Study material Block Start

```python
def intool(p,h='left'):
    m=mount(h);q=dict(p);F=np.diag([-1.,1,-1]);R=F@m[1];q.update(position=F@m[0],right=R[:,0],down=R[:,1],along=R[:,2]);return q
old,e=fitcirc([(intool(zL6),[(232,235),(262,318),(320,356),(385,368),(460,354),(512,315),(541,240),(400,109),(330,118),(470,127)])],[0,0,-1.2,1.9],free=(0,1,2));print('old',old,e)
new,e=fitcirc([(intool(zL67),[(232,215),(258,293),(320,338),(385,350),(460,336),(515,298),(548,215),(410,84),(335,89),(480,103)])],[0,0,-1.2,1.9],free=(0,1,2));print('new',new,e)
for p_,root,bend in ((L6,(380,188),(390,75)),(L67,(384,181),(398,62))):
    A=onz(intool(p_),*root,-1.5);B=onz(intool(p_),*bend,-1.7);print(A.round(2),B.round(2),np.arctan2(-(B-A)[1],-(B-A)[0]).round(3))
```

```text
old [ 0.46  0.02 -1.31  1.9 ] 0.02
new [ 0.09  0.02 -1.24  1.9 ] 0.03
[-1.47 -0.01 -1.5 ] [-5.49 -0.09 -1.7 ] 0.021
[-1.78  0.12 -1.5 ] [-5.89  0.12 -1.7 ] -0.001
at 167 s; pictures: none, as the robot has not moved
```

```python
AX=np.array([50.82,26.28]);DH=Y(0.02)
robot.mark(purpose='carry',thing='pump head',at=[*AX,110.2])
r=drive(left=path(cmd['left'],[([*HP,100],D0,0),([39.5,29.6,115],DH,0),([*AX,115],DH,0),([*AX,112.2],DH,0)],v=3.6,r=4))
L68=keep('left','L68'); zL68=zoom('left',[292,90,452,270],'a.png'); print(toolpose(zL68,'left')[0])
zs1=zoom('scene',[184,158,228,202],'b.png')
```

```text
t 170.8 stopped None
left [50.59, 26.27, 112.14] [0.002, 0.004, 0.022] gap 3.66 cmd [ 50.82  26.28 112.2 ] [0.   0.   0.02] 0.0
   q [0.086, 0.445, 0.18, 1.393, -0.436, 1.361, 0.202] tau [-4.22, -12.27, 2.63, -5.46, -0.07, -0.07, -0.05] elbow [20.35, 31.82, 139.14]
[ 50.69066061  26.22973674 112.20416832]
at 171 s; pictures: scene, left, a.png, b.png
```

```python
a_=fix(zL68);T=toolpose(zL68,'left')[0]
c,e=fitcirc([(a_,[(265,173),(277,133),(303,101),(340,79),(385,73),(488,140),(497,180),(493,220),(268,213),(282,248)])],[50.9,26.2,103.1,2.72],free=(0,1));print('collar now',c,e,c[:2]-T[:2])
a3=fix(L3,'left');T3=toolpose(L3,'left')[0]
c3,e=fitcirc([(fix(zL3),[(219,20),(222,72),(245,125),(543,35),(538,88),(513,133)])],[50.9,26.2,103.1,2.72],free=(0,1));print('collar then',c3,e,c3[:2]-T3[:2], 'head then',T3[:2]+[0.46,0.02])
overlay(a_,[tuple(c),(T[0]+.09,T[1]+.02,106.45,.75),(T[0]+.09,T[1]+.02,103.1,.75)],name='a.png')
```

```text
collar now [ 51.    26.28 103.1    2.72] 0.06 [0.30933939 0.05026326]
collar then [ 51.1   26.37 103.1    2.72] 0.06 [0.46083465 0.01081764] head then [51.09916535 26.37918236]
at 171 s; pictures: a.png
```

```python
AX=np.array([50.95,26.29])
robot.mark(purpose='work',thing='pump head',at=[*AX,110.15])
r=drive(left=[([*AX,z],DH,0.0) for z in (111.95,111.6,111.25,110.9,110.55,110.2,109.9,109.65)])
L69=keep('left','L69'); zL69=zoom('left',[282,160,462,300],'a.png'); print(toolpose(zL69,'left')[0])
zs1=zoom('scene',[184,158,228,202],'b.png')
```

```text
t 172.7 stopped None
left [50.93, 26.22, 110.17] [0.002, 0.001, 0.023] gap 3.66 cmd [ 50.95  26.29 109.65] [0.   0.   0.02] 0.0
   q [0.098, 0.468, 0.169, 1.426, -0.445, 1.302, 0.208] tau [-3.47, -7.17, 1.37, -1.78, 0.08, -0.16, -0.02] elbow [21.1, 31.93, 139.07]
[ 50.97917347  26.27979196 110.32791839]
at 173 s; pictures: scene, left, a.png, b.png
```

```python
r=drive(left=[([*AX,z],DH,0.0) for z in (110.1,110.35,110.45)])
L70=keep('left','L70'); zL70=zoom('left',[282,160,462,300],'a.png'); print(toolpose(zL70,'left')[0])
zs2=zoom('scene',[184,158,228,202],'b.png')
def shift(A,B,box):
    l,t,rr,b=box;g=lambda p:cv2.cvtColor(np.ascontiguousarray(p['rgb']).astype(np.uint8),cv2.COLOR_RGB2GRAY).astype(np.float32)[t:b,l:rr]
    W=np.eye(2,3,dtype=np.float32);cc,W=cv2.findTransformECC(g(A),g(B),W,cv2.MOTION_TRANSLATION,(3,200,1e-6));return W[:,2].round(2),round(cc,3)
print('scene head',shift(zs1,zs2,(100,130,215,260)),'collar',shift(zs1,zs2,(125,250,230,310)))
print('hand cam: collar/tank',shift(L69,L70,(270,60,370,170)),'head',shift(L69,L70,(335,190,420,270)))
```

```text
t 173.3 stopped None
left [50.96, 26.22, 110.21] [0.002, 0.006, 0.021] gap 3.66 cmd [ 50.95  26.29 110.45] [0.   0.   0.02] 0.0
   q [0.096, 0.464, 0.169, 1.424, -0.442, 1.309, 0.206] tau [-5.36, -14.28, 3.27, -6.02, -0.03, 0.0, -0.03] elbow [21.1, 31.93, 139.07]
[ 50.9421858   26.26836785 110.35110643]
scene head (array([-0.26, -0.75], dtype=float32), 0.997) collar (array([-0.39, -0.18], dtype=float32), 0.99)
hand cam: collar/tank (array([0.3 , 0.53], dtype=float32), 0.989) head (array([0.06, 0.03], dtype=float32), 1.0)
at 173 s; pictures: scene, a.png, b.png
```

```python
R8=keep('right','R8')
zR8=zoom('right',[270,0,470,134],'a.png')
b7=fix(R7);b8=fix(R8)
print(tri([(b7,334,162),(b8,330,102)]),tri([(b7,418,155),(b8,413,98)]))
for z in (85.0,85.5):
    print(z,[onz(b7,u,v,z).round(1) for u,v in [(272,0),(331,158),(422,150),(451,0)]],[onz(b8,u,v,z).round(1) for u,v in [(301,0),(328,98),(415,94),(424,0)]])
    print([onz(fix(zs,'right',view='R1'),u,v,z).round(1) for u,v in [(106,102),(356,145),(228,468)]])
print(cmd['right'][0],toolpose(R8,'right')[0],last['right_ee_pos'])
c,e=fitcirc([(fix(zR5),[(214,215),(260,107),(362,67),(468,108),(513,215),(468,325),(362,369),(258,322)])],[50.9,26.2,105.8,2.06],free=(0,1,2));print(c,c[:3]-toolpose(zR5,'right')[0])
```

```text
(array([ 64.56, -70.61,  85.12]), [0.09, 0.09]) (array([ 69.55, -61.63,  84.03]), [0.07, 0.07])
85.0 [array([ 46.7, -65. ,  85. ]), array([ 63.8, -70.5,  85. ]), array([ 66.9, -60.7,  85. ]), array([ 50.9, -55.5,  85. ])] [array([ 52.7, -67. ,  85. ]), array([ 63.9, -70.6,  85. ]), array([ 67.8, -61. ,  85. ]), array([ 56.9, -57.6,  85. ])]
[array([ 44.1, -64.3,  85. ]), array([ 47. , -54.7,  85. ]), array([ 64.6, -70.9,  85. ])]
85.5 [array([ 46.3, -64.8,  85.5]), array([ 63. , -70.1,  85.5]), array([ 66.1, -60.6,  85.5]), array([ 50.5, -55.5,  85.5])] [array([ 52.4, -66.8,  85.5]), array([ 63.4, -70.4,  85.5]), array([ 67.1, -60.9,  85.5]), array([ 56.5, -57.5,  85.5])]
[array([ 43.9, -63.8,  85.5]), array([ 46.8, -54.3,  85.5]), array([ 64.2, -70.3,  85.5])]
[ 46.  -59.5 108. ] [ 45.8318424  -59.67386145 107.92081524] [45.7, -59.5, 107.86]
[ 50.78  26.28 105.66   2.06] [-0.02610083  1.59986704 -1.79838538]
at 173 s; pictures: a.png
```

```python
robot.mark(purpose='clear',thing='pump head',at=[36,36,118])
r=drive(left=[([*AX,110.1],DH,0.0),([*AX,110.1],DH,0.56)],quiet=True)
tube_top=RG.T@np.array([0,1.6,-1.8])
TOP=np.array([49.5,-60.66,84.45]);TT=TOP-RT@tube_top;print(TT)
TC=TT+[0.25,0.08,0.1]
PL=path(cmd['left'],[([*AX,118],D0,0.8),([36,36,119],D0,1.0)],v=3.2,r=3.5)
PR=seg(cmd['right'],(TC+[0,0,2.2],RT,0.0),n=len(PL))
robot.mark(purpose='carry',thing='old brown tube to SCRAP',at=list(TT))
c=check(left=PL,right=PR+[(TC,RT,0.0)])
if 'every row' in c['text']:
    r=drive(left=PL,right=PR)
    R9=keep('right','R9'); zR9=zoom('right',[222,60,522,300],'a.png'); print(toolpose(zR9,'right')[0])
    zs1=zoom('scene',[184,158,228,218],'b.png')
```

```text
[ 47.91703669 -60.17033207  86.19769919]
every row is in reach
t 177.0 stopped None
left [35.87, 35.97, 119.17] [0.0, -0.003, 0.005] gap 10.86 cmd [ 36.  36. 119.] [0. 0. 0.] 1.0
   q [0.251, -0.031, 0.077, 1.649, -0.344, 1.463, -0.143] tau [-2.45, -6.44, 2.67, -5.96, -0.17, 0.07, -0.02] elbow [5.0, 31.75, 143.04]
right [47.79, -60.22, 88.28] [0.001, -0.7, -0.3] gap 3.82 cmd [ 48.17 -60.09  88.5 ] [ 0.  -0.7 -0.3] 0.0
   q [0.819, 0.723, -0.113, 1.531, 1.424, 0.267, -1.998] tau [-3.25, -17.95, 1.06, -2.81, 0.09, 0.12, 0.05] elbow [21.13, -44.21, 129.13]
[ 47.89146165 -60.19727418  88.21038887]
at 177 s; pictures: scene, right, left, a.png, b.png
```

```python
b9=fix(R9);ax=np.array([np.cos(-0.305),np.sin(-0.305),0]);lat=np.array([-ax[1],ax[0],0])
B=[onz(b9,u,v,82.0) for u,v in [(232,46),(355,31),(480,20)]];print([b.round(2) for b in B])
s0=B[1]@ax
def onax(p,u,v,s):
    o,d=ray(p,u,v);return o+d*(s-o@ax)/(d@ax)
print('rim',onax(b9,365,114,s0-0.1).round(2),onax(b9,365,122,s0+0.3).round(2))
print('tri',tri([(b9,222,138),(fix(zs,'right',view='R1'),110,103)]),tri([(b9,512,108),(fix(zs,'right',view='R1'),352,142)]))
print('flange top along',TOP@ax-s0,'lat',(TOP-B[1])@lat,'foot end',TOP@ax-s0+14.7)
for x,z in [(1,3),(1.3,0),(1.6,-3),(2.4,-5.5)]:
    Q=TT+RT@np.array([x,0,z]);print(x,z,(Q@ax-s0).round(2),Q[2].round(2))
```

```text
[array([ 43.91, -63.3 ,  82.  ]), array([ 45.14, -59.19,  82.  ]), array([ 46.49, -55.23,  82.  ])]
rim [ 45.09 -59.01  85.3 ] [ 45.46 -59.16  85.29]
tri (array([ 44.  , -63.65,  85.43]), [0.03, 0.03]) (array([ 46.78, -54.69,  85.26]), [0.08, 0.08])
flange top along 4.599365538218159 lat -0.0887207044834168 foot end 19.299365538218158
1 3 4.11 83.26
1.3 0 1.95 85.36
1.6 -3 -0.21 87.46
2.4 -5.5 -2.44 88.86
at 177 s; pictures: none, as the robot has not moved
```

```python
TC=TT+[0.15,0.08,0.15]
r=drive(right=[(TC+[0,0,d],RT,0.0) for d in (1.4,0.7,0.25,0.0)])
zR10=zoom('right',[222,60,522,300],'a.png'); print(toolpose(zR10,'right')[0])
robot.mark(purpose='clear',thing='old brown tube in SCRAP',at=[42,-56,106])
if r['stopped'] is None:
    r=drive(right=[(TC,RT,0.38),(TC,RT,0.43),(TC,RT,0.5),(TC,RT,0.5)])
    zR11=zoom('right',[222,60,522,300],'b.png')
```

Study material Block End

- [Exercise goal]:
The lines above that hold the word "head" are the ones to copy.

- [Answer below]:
robot.mark(purpose='carry',thing='pump head',at=[*AX,110.2])
c3,e=fitcirc([(fix(zL3),[(219,20),(222,72),(245,125),(543,35),(538,88),(513,133)])],[50.9,26.2,103.1,2.72],free=(0,1));print('collar then',c3,e,c3[:2]-T3[:2], 'head then',T3[:2]+[0.46,0.02])
collar then [ 51.1   26.37 103.1    2.72] 0.06 [0.46083465 0.01081764] head then [51.09916535 26.37918236]
robot.mark(purpose='work',thing='pump head',at=[*AX,110.15])
print('scene head',shift(zs1,zs2,(100,130,215,260)),'collar',shift(zs1,zs2,(125,250,230,310)))
print('hand cam: collar/tank',shift(L69,L70,(270,60,370,170)),'head',shift(L69,L70,(335,190,420,270)))
scene head (array([-0.26, -0.75], dtype=float32), 0.997) collar (array([-0.39, -0.18], dtype=float32), 0.99)
hand cam: collar/tank (array([0.3 , 0.53], dtype=float32), 0.989) head (array([0.06, 0.03], dtype=float32), 1.0)
robot.mark(purpose='clear',thing='pump head',at=[36,36,118])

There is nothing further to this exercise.